Thanks for answers and link,
Peufeu, if you play with the Subbu and the differents BOM, then measure it, tell me please if you are on the same choices I did and if its about pleasant distorsions !
Ah I try to find the ref about a book about harmonics writed by an american lady violins specialist ( from a "La revue de l'audiophile" paper)... I try come back with it tommorow !
Peufeu, if you play with the Subbu and the differents BOM, then measure it, tell me please if you are on the same choices I did and if its about pleasant distorsions !
Ah I try to find the ref about a book about harmonics writed by an american lady violins specialist ( from a "La revue de l'audiophile" paper)... I try come back with it tommorow !

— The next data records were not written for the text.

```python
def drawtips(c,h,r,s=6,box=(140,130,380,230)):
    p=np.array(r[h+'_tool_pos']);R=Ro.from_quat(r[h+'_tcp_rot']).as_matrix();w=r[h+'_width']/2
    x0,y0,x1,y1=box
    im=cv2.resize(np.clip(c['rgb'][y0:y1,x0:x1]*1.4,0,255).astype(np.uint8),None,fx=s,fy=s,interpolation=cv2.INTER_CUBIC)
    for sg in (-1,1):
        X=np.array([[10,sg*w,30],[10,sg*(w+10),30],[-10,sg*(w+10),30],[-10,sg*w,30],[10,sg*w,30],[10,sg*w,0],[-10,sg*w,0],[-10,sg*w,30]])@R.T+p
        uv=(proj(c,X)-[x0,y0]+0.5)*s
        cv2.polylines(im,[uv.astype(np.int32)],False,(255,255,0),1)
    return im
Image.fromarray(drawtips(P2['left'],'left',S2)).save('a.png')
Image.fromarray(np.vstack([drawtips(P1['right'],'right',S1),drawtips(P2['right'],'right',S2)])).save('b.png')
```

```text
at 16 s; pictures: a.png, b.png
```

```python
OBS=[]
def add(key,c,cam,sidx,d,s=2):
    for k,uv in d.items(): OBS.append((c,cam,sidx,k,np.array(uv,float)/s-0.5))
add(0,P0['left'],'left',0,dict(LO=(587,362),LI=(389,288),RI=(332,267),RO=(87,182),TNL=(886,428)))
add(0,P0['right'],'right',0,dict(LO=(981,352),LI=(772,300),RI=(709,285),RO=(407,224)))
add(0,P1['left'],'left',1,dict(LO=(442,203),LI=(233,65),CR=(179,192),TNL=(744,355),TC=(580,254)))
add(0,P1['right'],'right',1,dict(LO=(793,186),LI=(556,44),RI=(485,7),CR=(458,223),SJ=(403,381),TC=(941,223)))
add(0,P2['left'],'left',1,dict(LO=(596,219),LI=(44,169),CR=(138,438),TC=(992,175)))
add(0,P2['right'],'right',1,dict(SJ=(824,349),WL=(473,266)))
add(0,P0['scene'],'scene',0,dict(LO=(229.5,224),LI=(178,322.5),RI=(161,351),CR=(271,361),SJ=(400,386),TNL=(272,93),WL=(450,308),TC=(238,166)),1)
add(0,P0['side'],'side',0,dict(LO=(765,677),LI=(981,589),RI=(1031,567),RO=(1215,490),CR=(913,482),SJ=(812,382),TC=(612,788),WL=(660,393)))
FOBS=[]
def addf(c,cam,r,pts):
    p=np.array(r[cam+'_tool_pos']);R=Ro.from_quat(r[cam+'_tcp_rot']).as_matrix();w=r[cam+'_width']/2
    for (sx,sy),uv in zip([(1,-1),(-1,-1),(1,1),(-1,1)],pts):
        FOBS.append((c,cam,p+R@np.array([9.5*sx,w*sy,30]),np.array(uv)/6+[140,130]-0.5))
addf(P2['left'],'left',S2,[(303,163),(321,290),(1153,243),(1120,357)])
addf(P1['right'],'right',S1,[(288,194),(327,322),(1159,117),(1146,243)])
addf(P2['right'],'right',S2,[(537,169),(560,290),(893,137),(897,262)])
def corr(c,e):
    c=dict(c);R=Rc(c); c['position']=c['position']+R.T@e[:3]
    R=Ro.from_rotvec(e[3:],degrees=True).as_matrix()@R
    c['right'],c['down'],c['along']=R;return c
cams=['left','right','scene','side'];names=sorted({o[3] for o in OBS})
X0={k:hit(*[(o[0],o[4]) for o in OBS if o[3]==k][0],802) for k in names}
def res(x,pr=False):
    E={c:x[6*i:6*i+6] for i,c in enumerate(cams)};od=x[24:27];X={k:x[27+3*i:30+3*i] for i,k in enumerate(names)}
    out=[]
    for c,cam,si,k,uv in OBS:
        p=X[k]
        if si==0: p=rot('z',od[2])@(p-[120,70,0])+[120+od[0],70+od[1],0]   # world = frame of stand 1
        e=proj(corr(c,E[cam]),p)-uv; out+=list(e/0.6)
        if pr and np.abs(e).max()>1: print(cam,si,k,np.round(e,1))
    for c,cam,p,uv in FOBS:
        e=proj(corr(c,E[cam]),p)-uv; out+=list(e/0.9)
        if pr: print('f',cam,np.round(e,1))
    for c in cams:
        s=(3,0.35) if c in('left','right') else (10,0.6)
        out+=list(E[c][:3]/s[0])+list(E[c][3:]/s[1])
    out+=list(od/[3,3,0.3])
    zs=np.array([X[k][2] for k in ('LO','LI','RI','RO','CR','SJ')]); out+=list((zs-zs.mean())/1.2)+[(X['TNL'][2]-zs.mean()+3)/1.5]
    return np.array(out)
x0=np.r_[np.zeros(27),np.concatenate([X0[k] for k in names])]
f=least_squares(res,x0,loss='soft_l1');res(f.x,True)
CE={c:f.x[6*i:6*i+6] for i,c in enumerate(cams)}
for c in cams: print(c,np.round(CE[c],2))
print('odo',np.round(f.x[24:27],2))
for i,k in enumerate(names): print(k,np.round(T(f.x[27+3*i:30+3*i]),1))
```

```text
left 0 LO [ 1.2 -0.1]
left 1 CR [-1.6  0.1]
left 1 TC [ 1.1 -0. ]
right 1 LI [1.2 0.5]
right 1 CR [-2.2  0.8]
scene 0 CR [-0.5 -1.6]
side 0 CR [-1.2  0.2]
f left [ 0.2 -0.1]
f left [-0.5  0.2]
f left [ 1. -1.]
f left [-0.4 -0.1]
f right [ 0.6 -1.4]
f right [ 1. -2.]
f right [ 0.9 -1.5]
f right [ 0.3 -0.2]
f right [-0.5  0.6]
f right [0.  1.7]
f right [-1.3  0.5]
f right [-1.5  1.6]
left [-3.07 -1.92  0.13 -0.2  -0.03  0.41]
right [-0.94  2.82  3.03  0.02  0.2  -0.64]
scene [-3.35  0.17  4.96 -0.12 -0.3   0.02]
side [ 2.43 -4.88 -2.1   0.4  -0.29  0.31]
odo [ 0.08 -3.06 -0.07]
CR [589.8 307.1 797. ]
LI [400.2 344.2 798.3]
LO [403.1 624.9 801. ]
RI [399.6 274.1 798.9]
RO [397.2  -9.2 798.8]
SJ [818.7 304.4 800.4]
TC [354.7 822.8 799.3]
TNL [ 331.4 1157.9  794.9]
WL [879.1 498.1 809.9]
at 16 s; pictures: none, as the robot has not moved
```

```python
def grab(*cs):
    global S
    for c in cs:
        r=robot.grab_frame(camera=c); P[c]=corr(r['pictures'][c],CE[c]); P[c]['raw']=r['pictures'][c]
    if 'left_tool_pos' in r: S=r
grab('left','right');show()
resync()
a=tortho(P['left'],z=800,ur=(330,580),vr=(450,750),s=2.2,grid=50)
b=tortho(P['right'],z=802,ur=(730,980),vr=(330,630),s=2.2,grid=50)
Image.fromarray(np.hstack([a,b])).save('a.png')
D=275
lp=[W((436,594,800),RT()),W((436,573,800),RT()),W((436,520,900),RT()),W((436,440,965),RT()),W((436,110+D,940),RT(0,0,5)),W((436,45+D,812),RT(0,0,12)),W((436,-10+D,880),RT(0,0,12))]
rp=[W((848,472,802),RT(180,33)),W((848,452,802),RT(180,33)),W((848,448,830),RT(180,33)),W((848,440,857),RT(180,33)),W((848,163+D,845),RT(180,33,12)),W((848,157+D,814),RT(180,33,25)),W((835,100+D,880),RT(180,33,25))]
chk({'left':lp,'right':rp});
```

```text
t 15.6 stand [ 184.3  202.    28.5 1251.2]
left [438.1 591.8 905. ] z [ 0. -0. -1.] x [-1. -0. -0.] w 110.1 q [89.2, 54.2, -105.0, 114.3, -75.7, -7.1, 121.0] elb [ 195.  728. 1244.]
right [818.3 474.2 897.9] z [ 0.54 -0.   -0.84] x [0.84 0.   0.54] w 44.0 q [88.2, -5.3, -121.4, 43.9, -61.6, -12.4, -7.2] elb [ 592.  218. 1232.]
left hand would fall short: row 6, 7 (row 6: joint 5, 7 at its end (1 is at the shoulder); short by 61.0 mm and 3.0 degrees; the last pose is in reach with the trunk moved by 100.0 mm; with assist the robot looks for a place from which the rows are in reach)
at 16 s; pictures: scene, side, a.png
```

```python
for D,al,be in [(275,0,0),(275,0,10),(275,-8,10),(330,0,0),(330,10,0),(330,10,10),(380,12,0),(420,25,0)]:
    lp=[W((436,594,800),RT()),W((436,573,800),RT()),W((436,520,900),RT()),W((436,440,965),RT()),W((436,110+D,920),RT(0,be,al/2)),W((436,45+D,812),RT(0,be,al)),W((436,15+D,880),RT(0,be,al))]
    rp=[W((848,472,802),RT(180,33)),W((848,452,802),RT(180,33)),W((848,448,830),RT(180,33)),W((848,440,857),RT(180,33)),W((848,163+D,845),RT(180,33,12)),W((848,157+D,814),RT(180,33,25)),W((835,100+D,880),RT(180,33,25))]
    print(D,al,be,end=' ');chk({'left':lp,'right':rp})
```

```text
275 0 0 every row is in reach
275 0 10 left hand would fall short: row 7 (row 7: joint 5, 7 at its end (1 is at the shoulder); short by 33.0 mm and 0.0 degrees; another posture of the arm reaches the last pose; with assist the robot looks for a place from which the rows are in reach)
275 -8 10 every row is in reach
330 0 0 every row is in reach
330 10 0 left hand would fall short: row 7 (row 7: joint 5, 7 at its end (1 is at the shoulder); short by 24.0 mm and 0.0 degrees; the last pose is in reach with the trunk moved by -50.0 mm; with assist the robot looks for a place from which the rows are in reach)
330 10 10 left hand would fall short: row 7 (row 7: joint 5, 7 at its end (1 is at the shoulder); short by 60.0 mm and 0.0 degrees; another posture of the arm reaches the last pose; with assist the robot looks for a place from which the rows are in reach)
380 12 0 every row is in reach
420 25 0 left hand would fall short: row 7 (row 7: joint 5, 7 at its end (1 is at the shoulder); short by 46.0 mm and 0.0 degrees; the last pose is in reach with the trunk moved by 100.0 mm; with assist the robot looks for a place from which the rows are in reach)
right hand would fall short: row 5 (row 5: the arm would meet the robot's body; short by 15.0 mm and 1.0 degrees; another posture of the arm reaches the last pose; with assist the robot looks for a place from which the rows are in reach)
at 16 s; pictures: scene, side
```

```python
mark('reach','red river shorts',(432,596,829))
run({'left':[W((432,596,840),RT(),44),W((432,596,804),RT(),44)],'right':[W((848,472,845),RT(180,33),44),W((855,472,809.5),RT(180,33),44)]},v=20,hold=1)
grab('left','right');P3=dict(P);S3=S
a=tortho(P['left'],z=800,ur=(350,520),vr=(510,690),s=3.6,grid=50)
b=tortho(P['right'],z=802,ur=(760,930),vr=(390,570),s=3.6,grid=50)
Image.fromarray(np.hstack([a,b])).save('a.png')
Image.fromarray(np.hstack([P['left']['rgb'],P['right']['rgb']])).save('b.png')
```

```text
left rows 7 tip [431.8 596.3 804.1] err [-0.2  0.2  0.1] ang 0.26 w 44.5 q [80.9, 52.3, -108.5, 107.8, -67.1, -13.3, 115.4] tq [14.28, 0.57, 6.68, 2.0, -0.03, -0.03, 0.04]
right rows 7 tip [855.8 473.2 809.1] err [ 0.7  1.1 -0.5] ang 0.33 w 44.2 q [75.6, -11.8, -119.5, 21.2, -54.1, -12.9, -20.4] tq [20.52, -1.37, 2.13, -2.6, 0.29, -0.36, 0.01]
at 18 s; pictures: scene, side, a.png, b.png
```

For SPDIF it's the lowpass effect that matters, ie intersymbol interference, causing data dependent jitter in the recovered clock.
See attached measurement. Cheap CDP, toslink (maximises ISI), connected to Onkyo TX NR 905, very expensive receiver. Alas it has CS84xx SPDIF receiver which has no jitter rejection, and the very good Burr-Brown DACs in it are wasted. Yet another case of $20 ES9023 DAC beats 2000€ receiver. Confirmed by ear, the Onkyo although very nice using any analog source, has unlistenable DACs.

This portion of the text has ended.